Le moine balaya de la main la poussière du sol, souleva une petite dalle de pierre, prit une clé et la remit à Constantin. En priant avec ferveur le Pantocrator, Constantin inséra la clé et tourna ; il fut récompensé par le claquement sec du mécanisme.
Le coffret était doublé de feuilles de plomb et les papiers se trouvaient en vrac à l’intérieur. Constantin s’assit par terre et souleva le rat-de-cave pour pouvoir lire. Au bout d’un long moment, il releva la tête et dit :
— Intéressant, frère Siméon. Je vois bien que vous étiez parfaitement innocent dans cette affaire. Et je peux vous assurer que les autorités responsables de Constantinople seront mises au courant de votre innocence dès mon retour.

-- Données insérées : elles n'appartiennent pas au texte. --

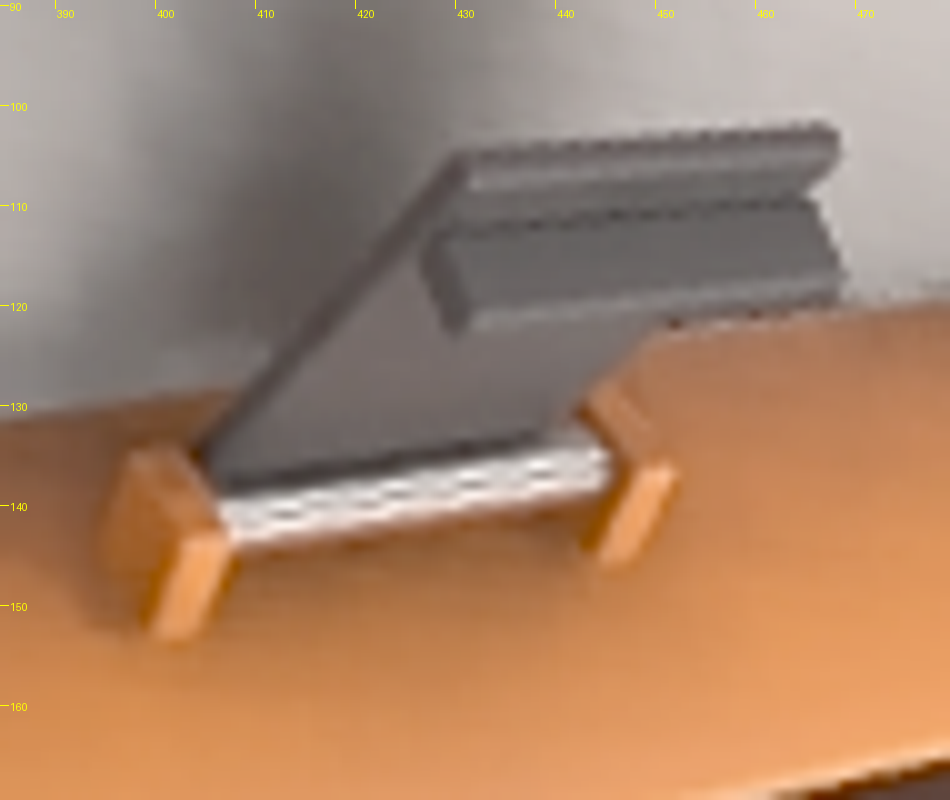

« Et comment ! » se dit Constantin. Outre les habituelles divagations des ermites sur « la lumière incréée », le frère Siméon avait conservé un récit de sa disgrâce. Apparemment, il avait découvert la preuve de la naissance de « l’enfant bâtard » et communiqué le secret au père Katalakon qui s’était rendu auprès de Joannès avec l’information en dépit des objections de frère Siméon. Joannès avait immédiatement enfermé le père Katalakon au Néorion, et avait envoyé quelques sbires pour se saisir de l’infortuné frère Siméon et le conduire au même endroit. Mais les moines avaient caché frère Siméon et l’avaient fait filer jusqu’à ce sanctuaire, où il avait terminé ses jours.
Constantin se pencha de nouveau vers les parchemins, certain que la lettre cruciale devait se trouver parmi les documents. Mais non. Il arracha la doublure de plomb : rien. Il parcourut de nouveau les parchemins, puis il comprit et faillit éclater en sanglots. C’était Joannès qui détenait la lettre…
Tout n’était pourtant pas perdu. Il n’était pas inconcevable que le père Katalakon fût encore vivant. Et d’ailleurs, le simple fait de connaître le crime que Joannès avait commis et le secret qu’il avait étouffé serait utile…
Non. Constantin comprit soudain le désespoir extrême de sa position : assis dans la nuit chaude de Cappadoce avec un moine sans guère plus de cervelle que de nez, il essayait d’arracher des secrets à un tas d’os puants, alors que son neveu était peut-être déjà en train de chanter des psaumes dans une île lointaine. Il eut envie de verser des larmes pour apaiser un peu son désespoir, mais il se dit qu’un homme de ses compétences ne devait pas se laisser abattre par de tels revers de fortune.
Il souleva sa chandelle pour inspecter la cave. Il y avait peut-être d’autres coffres. Non. Puis quelque chose scintilla dans les haillons de frère Siméon. Là, derrière la cage thoracique vide. Oui, c’était assez grand. Oui. Vraiment, oui.
— Frère Siméon, commença Constantin d’une voix que l’excitation faisait trembler. Je suis prêt à retourner à Constantinople pour plaider votre affaire. Mais pour pouvoir le faire, il faut que j’emmène cette lettre que vous avez scellée dans les feuilles de plomb puis cousue dans la doublure de votre habit. Excusez-moi, je vous prie… Je vais l’enlever.